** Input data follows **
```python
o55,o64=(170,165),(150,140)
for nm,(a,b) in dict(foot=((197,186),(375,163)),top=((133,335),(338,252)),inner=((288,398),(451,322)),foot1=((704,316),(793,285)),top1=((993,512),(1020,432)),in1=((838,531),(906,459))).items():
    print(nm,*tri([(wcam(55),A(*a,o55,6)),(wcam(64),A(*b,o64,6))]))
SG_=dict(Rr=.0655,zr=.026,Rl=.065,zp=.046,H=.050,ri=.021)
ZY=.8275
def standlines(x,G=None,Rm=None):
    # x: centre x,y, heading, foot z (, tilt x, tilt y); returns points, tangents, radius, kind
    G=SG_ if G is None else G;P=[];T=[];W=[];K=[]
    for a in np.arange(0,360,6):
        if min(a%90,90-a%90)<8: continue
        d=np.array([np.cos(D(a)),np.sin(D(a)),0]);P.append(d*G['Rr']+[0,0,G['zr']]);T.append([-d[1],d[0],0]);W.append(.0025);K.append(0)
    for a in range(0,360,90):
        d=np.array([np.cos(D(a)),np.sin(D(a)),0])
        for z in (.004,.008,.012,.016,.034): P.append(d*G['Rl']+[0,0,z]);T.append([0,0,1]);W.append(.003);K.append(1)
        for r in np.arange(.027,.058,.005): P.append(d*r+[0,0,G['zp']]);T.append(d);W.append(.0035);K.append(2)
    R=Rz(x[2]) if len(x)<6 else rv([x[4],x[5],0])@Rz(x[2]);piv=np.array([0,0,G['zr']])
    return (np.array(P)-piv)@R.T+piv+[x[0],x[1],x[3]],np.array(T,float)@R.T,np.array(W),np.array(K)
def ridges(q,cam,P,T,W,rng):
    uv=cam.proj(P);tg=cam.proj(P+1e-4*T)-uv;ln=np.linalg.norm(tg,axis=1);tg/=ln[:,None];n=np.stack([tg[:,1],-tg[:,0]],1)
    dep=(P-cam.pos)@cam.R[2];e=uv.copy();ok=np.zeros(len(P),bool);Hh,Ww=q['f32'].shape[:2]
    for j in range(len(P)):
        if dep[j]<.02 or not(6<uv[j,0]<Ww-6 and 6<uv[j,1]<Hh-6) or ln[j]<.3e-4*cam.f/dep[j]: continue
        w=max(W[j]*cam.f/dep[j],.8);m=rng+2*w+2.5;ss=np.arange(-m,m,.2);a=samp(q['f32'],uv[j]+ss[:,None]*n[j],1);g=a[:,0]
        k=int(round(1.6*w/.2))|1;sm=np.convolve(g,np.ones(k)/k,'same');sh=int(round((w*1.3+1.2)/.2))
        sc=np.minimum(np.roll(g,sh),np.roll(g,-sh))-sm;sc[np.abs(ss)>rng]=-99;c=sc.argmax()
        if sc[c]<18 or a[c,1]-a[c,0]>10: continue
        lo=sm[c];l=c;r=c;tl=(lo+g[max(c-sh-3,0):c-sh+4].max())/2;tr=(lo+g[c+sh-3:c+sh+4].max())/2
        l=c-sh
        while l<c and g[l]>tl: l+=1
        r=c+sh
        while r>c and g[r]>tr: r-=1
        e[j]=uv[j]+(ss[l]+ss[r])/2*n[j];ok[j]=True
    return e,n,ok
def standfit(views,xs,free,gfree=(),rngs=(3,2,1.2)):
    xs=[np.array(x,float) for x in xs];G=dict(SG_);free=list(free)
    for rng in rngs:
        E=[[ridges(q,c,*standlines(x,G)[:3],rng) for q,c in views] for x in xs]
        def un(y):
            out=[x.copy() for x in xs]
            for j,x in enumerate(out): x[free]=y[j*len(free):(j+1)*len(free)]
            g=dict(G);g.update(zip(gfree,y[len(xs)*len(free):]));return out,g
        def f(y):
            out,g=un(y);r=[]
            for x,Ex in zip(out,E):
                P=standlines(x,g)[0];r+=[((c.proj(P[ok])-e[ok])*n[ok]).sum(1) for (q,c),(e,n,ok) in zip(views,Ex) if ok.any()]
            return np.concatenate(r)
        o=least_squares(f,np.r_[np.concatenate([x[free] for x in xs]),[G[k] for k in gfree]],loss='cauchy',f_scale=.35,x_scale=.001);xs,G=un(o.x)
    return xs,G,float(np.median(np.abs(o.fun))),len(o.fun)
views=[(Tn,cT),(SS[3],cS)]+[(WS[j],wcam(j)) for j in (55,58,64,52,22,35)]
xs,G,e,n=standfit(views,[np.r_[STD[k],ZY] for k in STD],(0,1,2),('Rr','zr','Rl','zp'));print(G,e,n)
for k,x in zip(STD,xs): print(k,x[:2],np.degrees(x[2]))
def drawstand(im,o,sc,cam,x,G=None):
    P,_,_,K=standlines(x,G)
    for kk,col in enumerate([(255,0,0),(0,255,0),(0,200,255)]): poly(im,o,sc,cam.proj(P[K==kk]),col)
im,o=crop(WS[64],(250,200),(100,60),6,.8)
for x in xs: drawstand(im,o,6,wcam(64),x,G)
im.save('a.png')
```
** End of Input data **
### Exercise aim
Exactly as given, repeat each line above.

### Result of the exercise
```python
o55,o64=(170,165),(150,140)
for nm,(a,b) in dict(foot=((197,186),(375,163)),top=((133,335),(338,252)),inner=((288,398),(451,322)),foot1=((704,316),(793,285)),top1=((993,512),(1020,432)),in1=((838,531),(906,459))).items():
    print(nm,*tri([(wcam(55),A(*a,o55,6)),(wcam(64),A(*b,o64,6))]))
SG_=dict(Rr=.0655,zr=.026,Rl=.065,zp=.046,H=.050,ri=.021)
ZY=.8275
def standlines(x,G=None,Rm=None):
    # x: centre x,y, heading, foot z (, tilt x, tilt y); returns points, tangents, radius, kind
    G=SG_ if G is None else G;P=[];T=[];W=[];K=[]
    for a in np.arange(0,360,6):
        if min(a%90,90-a%90)<8: continue
        d=np.array([np.cos(D(a)),np.sin(D(a)),0]);P.append(d*G['Rr']+[0,0,G['zr']]);T.append([-d[1],d[0],0]);W.append(.0025);K.append(0)
    for a in range(0,360,90):
        d=np.array([np.cos(D(a)),np.sin(D(a)),0])
        for z in (.004,.008,.012,.016,.034): P.append(d*G['Rl']+[0,0,z]);T.append([0,0,1]);W.append(.003);K.append(1)
        for r in np.arange(.027,.058,.005): P.append(d*r+[0,0,G['zp']]);T.append(d);W.append(.0035);K.append(2)
    R=Rz(x[2]) if len(x)<6 else rv([x[4],x[5],0])@Rz(x[2]);piv=np.array([0,0,G['zr']])
    return (np.array(P)-piv)@R.T+piv+[x[0],x[1],x[3]],np.array(T,float)@R.T,np.array(W),np.array(K)
def ridges(q,cam,P,T,W,rng):
    uv=cam.proj(P);tg=cam.proj(P+1e-4*T)-uv;ln=np.linalg.norm(tg,axis=1);tg/=ln[:,None];n=np.stack([tg[:,1],-tg[:,0]],1)
    dep=(P-cam.pos)@cam.R[2];e=uv.copy();ok=np.zeros(len(P),bool);Hh,Ww=q['f32'].shape[:2]
    for j in range(len(P)):
        if dep[j]<.02 or not(6<uv[j,0]<Ww-6 and 6<uv[j,1]<Hh-6) or ln[j]<.3e-4*cam.f/dep[j]: continue
        w=max(W[j]*cam.f/dep[j],.8);m=rng+2*w+2.5;ss=np.arange(-m,m,.2);a=samp(q['f32'],uv[j]+ss[:,None]*n[j],1);g=a[:,0]
        k=int(round(1.6*w/.2))|1;sm=np.convolve(g,np.ones(k)/k,'same');sh=int(round((w*1.3+1.2)/.2))
        sc=np.minimum(np.roll(g,sh),np.roll(g,-sh))-sm;sc[np.abs(ss)>rng]=-99;c=sc.argmax()
        if sc[c]<18 or a[c,1]-a[c,0]>10: continue
        lo=sm[c];l=c;r=c;tl=(lo+g[max(c-sh-3,0):c-sh+4].max())/2;tr=(lo+g[c+sh-3:c+sh+4].max())/2
        l=c-sh
        while l<c and g[l]>tl: l+=1
        r=c+sh
        while r>c and g[r]>tr: r-=1
        e[j]=uv[j]+(ss[l]+ss[r])/2*n[j];ok[j]=True
    return e,n,ok
def standfit(views,xs,free,gfree=(),rngs=(3,2,1.2)):
    xs=[np.array(x,float) for x in xs];G=dict(SG_);free=list(free)
    for rng in rngs:
        E=[[ridges(q,c,*standlines(x,G)[:3],rng) for q,c in views] for x in xs]
        def un(y):
            out=[x.copy() for x in xs]
            for j,x in enumerate(out): x[free]=y[j*len(free):(j+1)*len(free)]
            g=dict(G);g.update(zip(gfree,y[len(xs)*len(free):]));return out,g
        def f(y):
            out,g=un(y);r=[]
            for x,Ex in zip(out,E):
                P=standlines(x,g)[0];r+=[((c.proj(P[ok])-e[ok])*n[ok]).sum(1) for (q,c),(e,n,ok) in zip(views,Ex) if ok.any()]
            return np.concatenate(r)
        o=least_squares(f,np.r_[np.concatenate([x[free] for x in xs]),[G[k] for k in gfree]],loss='cauchy',f_scale=.35,x_scale=.001);xs,G=un(o.x)
    return xs,G,float(np.median(np.abs(o.fun))),len(o.fun)
views=[(Tn,cT),(SS[3],cS)]+[(WS[j],wcam(j)) for j in (55,58,64,52,22,35)]
xs,G,e,n=standfit(views,[np.r_[STD[k],ZY] for k in STD],(0,1,2),('Rr','zr','Rl','zp'));print(G,e,n)
for k,x in zip(STD,xs): print(k,x[:2],np.degrees(x[2]))
def drawstand(im,o,sc,cam,x,G=None):
    P,_,_,K=standlines(x,G)
    for kk,col in enumerate([(255,0,0),(0,255,0),(0,200,255)]): poly(im,o,sc,cam.proj(P[K==kk]),col)
im,o=crop(WS[64],(250,200),(100,60),6,.8)
for x in xs: drawstand(im,o,6,wcam(64),x,G)
im.save('a.png')
```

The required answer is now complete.